Das US-Verteidigungsministerium unter Verteidigungsminister Pete Hegseth (46) erwägt eine drastische Reduzierung der amerikanischen Militärpräsenz in Europa. Nach Berichten von NBC News und der «Bild»-Zeitung steht der Abzug von 25'000 bis zu 40'000 Soldatinnen und Soldaten im Raum – das entspräche bis zu der Hälfte der derzeit rund 80'000 auf dem Kontinent stationierten Kräfte.

Ein solcher Schritt wäre der umfassendste militärische Rückzug seit dem Ende des Kalten Krieges und würde neben Bodentruppen auch Kampfjets, Kriegsschiffe sowie schwere Waffensysteme umfassen.

Besonders Deutschland müsste sich auf spürbare Konsequenzen einstellen: Mit aktuell rund 36'000 US-Soldaten stellt die Bundesrepublik das mit Abstand grösste Kontingent in Europa, weshalb zentrale Standorte wie Ramstein massiv betroffen wären. Aber auch Einheiten in Italien und Spanien stehen auf dem Prüfstand.

Dafür ein «Fort Trump»?

Hintergrund der Überlegungen ist der anhaltende Druck von US-Präsident Donald Trump (80) auf die europäischen Verbündeten, endlich die Hauptverantwortung für ihre eigene Verteidigung zu übernehmen. Zusätzliche Risse im Bündnis entstanden zuletzt durch den Iran-Konflikt, bei dem Trump von den europäischen Partnern enttäuscht war und maximale Loyalität einforderte.
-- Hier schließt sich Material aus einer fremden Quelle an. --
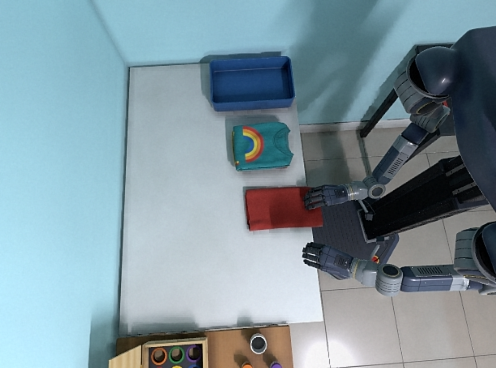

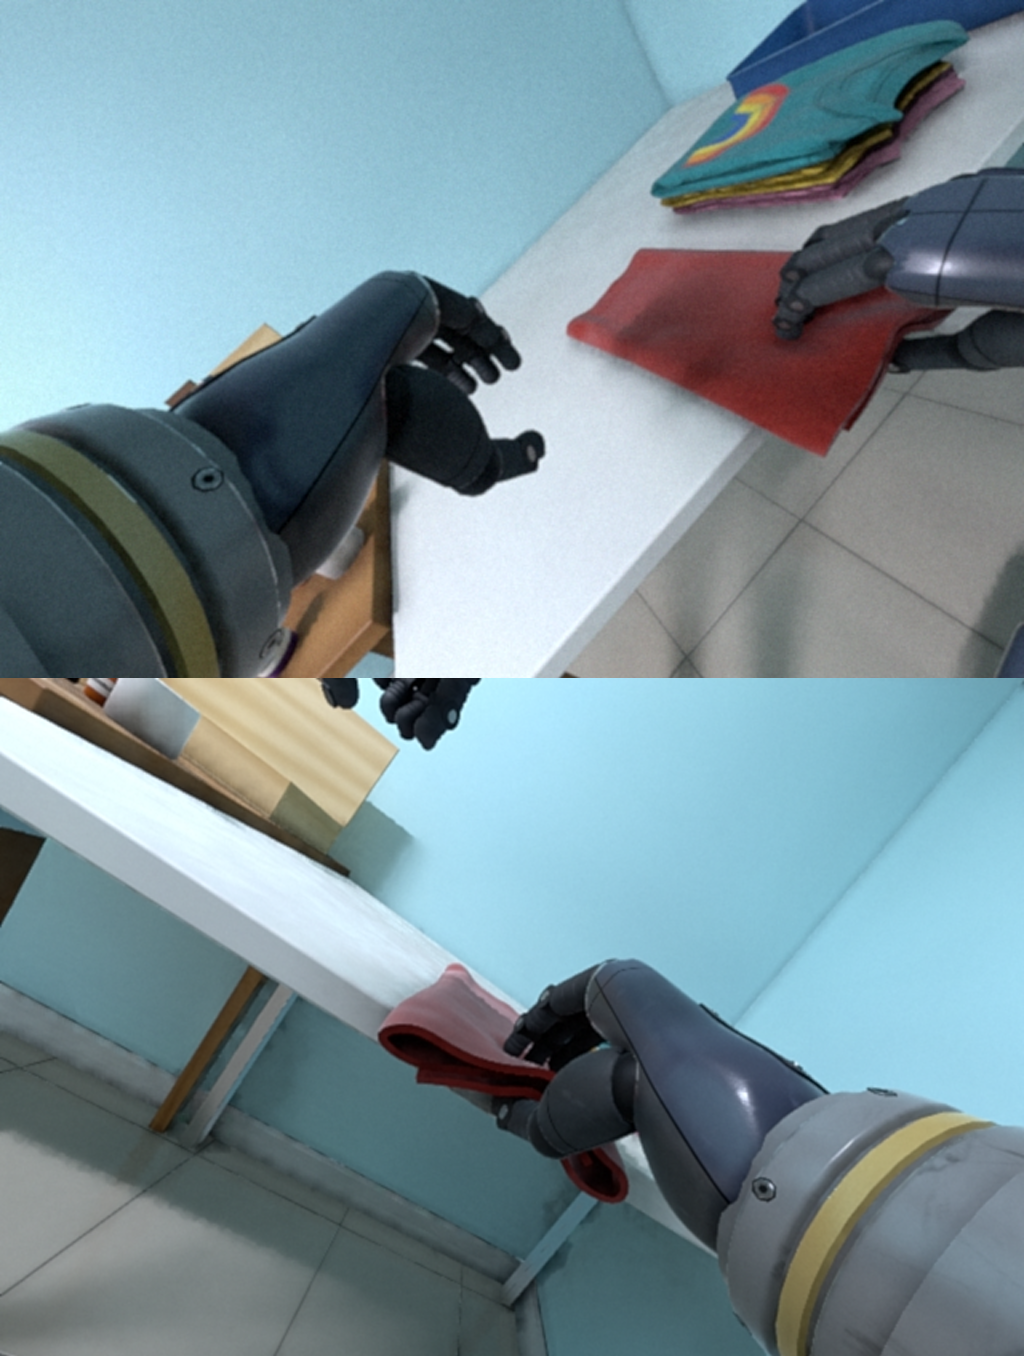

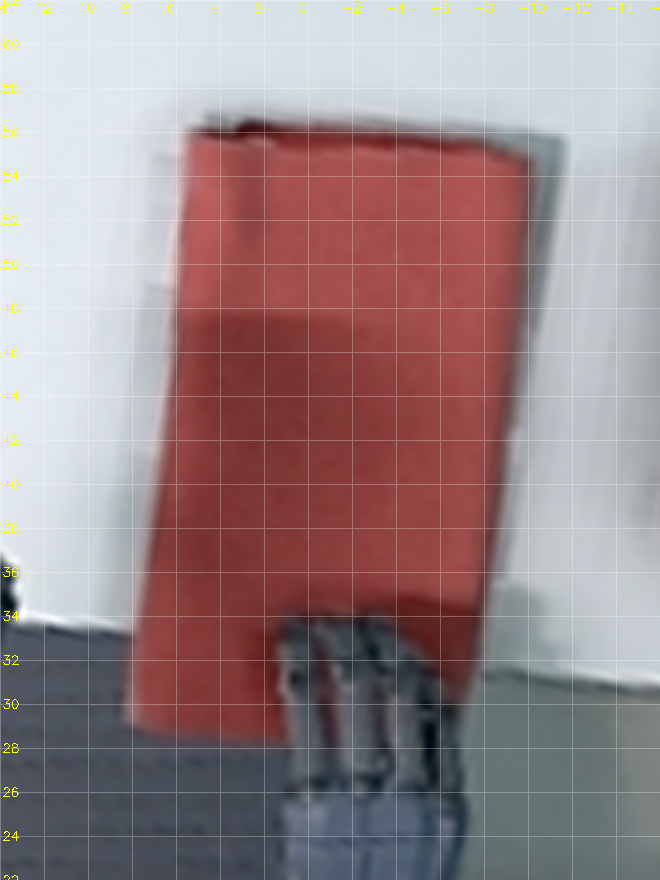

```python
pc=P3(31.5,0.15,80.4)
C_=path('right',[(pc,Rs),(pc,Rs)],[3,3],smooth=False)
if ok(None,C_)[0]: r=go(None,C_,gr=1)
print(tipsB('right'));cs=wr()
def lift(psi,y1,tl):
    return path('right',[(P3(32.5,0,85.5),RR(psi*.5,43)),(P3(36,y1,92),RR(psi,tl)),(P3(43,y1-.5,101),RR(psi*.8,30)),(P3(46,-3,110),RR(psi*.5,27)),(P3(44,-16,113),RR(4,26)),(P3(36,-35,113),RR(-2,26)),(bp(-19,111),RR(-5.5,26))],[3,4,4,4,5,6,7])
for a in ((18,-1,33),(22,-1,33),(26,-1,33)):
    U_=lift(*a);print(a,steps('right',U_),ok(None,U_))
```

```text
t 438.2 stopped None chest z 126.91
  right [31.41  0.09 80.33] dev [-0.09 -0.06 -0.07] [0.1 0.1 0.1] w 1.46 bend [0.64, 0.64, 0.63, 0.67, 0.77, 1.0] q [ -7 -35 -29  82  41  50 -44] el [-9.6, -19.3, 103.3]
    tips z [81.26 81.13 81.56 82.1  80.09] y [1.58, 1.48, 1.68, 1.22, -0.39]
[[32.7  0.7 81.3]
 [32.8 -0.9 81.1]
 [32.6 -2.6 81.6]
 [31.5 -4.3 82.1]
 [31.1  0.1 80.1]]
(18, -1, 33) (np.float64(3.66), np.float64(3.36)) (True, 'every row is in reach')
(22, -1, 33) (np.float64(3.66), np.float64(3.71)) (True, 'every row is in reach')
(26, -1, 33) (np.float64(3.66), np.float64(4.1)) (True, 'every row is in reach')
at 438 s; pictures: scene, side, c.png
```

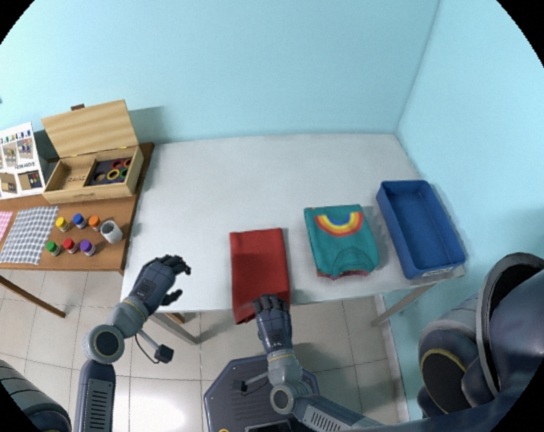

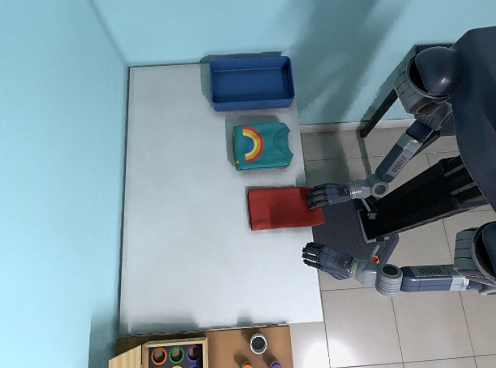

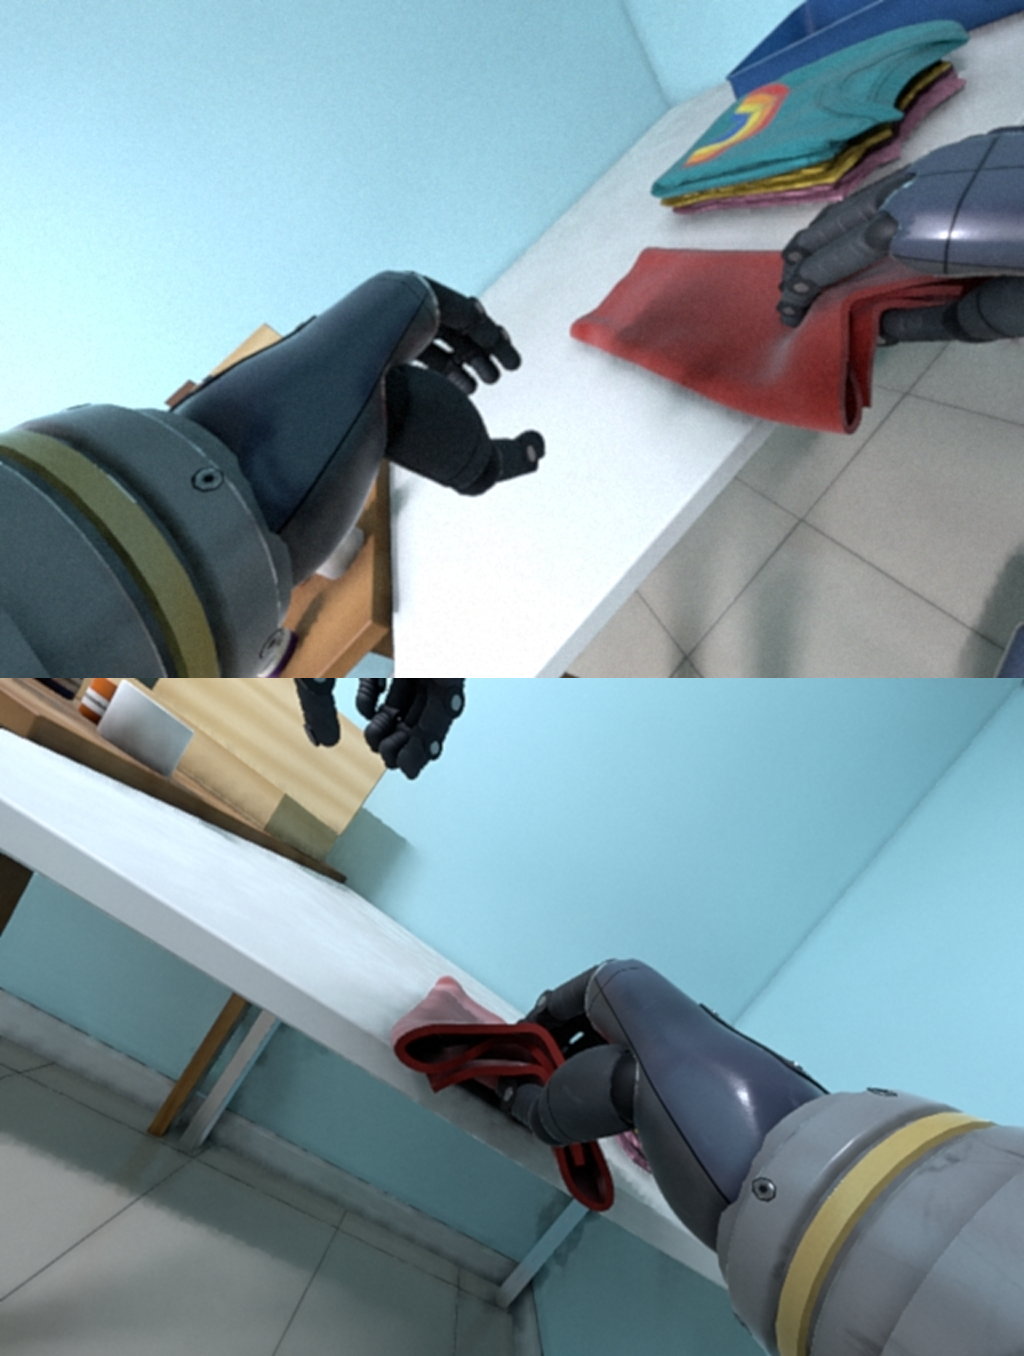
Während Nato-Oberbefehlshaber General Alexus Grynkewich (54) verschiedene Optionen von pauschalen Kürzungen bis hin zur Truppenverlegung an die Ostflanke ausarbeitet, hofft Polen auf eine Sonderrolle. Warschau verhandelt intensiv über eine stärkere permanente US-Präsenz und treibt die Pläne für den Bau eines Stützpunkts «Fort Trump» voran.
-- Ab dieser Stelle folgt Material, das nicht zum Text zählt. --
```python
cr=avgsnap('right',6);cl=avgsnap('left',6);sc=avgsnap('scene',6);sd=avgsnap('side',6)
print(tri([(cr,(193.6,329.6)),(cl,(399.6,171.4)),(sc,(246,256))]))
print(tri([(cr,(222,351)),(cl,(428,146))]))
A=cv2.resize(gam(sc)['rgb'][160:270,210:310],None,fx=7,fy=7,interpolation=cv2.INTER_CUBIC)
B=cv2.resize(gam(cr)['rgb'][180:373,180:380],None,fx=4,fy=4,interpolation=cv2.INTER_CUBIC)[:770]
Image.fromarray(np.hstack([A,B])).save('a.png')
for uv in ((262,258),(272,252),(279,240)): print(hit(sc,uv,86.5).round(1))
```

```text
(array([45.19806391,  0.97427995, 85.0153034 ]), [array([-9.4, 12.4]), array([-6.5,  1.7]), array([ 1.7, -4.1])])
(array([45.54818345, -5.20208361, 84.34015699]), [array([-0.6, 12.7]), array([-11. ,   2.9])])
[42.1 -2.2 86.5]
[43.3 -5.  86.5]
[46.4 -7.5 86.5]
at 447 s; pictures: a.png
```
Der Gesamtplan ist jedoch noch keineswegs beschlossene Sache. In Washington regt sich erheblicher parteiübergreifender Widerstand: Aussenminister Marco Rubio (55) soll ähnliche Entwürfe bereits ausgebremst haben, und Abgeordnete im US-Kongress versuchen derzeit, über das jährliche Militärbudget eine gesetzliche Mindestgrenze für US-Truppen in Europa festzuschreiben, um ein gefährliches Signal an Russland zu verhindern.